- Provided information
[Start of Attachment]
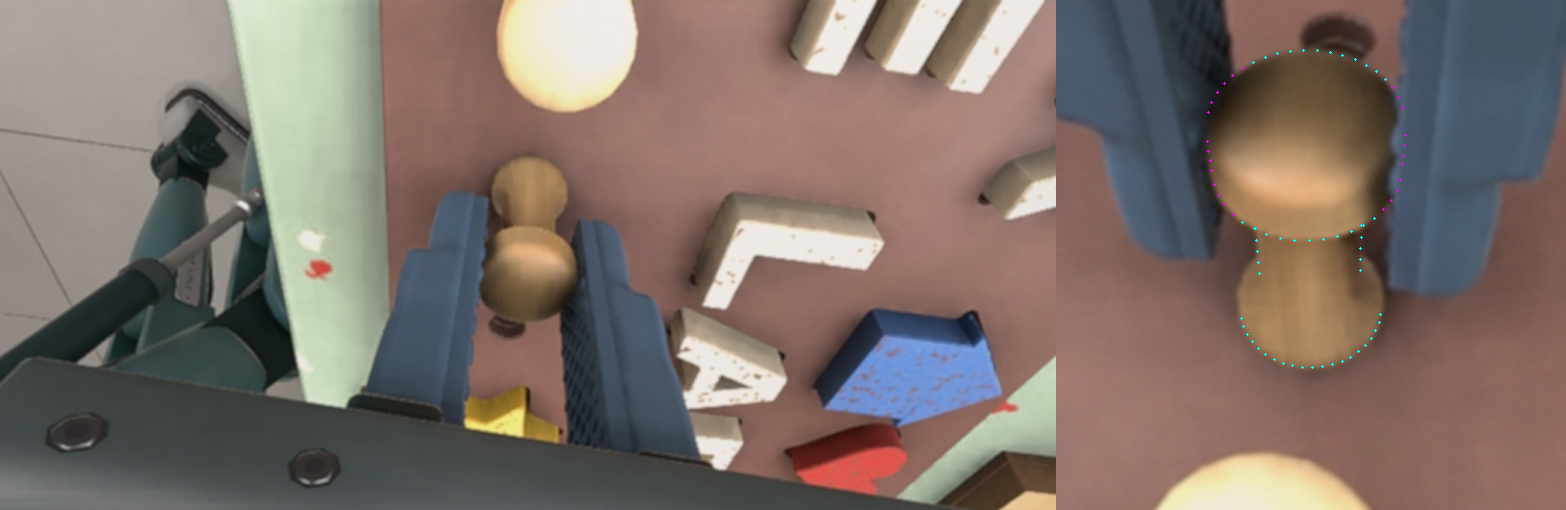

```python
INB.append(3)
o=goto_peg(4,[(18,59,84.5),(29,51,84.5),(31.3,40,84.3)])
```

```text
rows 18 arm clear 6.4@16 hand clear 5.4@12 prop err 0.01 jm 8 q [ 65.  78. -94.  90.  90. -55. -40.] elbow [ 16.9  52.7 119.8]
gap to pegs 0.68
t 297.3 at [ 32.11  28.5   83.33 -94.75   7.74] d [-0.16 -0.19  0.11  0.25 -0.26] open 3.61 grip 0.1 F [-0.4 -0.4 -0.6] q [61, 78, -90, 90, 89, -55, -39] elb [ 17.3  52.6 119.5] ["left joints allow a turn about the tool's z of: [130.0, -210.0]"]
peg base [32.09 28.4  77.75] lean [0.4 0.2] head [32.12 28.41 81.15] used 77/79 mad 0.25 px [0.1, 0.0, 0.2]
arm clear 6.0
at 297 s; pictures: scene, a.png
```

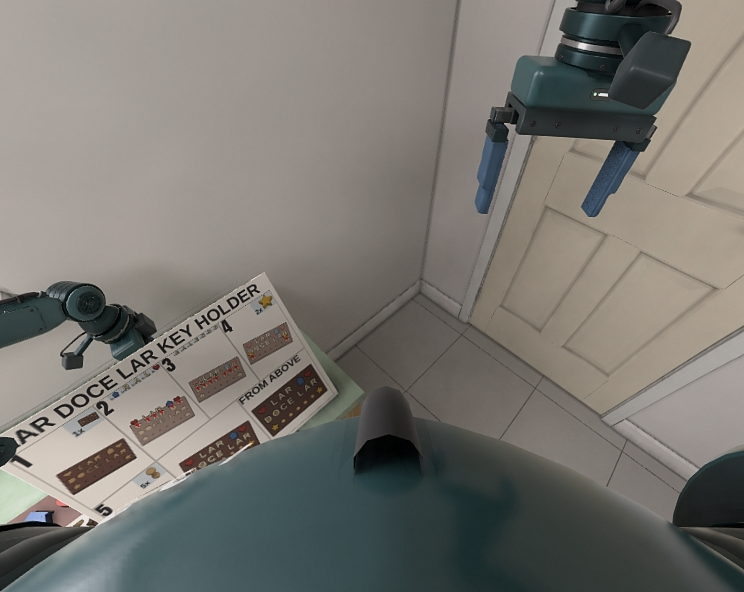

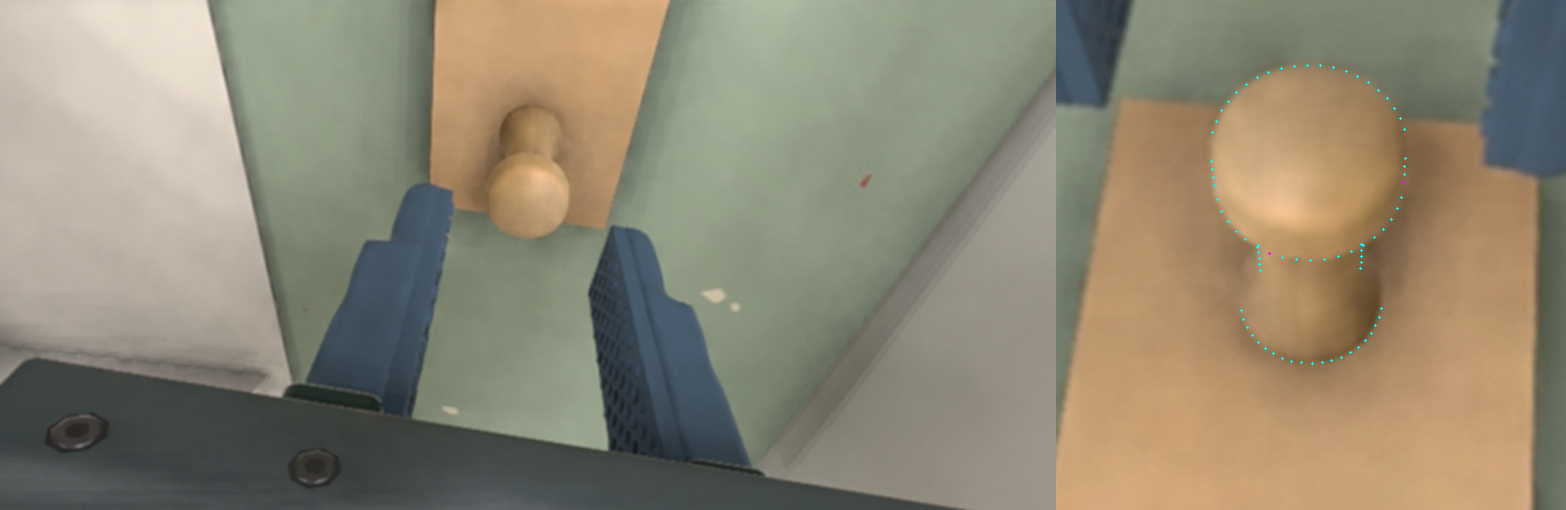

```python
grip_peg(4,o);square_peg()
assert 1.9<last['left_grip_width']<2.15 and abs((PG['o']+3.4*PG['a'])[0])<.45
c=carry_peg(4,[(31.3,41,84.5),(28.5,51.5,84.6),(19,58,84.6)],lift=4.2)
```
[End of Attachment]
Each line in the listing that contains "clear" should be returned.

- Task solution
rows 18 arm clear 6.4@16 hand clear 5.4@12 prop err 0.01 jm 8 q [ 65.  78. -94.  90.  90. -55. -40.] elbow [ 16.9  52.7 119.8]
arm clear 6.0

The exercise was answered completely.